We have briefly contributed to this debate and suggested among other things that spending on global public goods should be included, but that the definition of such goods should be bounded sensibly; that it is vital to measure South-South cooperation properly by expanding coverage of reporting countries and by valuing it, if possible, according to outcomes instead of costs; and that since the new measure should support the Sustainable Development Goals (SDGs), those tracking it should have the necessary legitimacy to do so. We also suggested a different, simpler name: International Development Contributions (IDC).

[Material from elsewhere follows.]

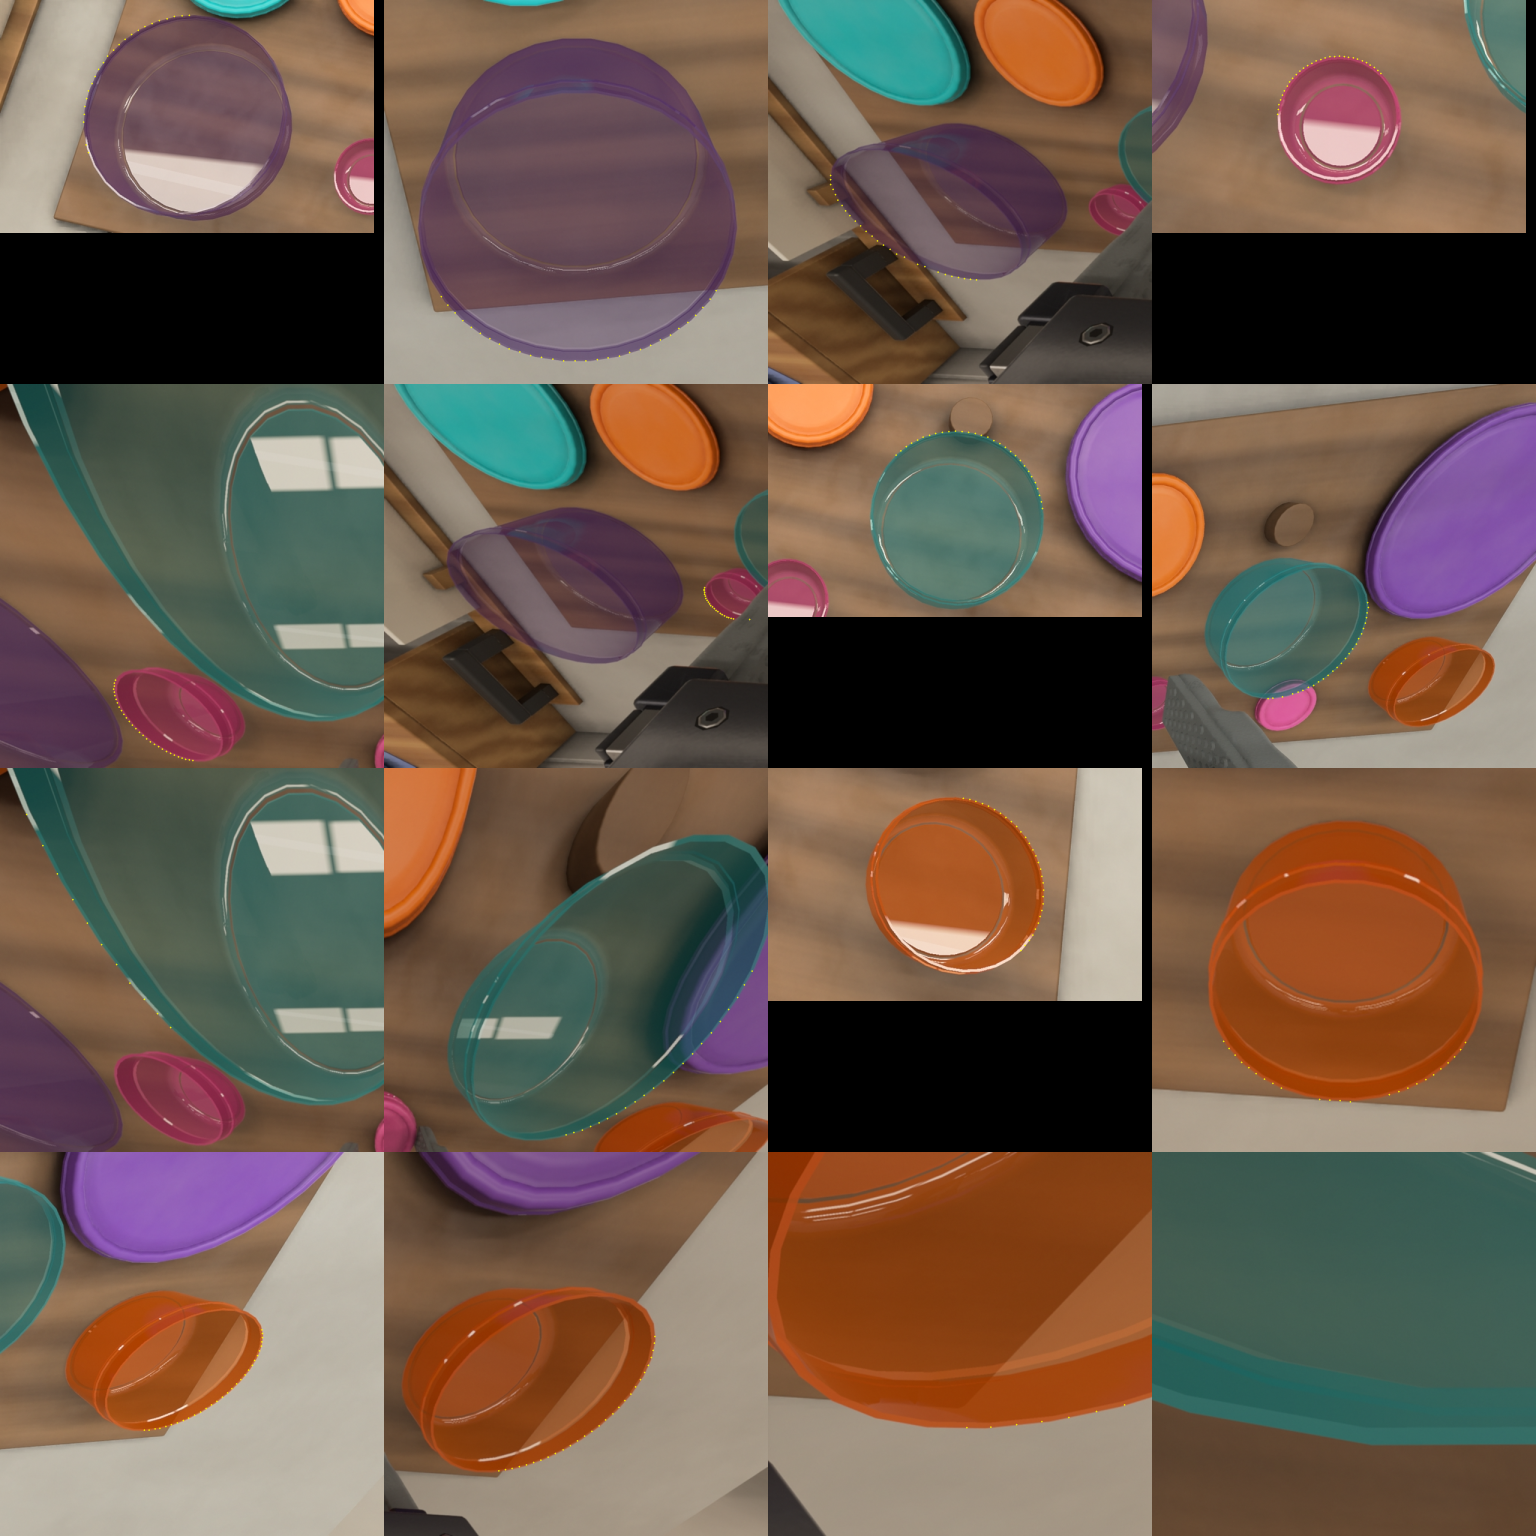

However, in this note we step back from normative debates of what should be included or excluded from TOSSD/IDC and instead explore the practical challenges of measurement. Part of the reason for stepping back is that, outside a diehard group of United Nations and DAC experts perhaps, it is not obvious that there is any major political constituency that is particularly keen to hear the details of this story. Most are more interested in the big picture trends and, indeed, we have found it surprising to see how little is understood about non-ODA flows, despite acknowledgement that these will be critical to achieving the SDGs. The demand for a better system of measurement of international development contributions therefore needs to be created and arguing the finer definitional points, or about who should be in charge of the housekeeping, will not do that. It may even stand in the way.
So for this reason, it’s important to break down the argument for new measurement techniques as simply as possible: If useful information can be provided relatively cheaply, then there is a strong case to make it accessible and improve the transparency of development cooperation. On the other hand, if a large new statistical exercise is required, the cost-benefit calculus becomes more complex.
We find that there are already several ways to improve the understanding of the broad patterns of global development cooperation, but that the data must be drawn from alternative sources. This raises issues of how information is compared between sources because each may differ in how they collect and sort data. In some cases, we find striking differences between organizations in their estimates of the same variable. Even after acknowledging that differences in fiscal years, exchange rates, and other statistical techniques mean that identical estimates from different organizations should not be expected, the order-of-magnitude differences suggest that improvements in statistical quality is at least as important as refinements in the coverage of data (more countries, private philanthropy) and the concepts of what to include (guarantees, public goods).